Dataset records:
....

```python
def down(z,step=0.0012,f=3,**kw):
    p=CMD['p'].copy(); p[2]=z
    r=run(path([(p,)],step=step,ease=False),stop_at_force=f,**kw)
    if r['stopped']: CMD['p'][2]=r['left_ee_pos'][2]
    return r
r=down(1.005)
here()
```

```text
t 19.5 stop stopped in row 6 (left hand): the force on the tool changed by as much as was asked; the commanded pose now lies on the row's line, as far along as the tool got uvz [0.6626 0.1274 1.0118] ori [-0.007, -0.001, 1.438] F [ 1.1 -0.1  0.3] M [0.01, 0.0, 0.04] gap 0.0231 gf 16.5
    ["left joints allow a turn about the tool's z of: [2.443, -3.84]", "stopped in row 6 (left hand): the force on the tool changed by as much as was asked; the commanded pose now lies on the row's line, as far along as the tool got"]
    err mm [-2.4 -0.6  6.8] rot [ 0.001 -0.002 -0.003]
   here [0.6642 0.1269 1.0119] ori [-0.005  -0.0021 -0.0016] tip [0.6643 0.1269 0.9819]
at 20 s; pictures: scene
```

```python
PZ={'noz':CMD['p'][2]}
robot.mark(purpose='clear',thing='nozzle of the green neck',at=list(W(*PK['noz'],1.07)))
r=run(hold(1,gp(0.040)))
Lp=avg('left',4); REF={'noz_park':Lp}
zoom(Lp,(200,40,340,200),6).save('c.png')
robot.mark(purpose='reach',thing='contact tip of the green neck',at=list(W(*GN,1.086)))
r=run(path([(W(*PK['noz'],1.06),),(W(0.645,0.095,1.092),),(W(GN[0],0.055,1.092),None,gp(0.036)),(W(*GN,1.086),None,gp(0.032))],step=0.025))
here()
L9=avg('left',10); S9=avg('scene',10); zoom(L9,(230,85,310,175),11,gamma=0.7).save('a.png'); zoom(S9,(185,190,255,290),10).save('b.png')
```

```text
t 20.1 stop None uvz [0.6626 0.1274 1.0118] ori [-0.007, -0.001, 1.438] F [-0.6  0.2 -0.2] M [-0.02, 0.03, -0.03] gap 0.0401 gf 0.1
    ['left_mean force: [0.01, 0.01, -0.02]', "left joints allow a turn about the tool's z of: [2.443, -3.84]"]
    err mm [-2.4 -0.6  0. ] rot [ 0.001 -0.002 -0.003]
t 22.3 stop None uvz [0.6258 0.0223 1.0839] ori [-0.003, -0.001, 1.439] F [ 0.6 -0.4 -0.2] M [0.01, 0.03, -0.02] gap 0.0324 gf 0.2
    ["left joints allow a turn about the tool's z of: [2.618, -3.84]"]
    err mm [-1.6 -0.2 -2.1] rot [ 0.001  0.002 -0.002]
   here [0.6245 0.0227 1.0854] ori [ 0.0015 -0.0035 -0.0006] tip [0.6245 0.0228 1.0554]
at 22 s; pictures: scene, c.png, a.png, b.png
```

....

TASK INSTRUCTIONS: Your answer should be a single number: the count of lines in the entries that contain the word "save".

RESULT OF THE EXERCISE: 2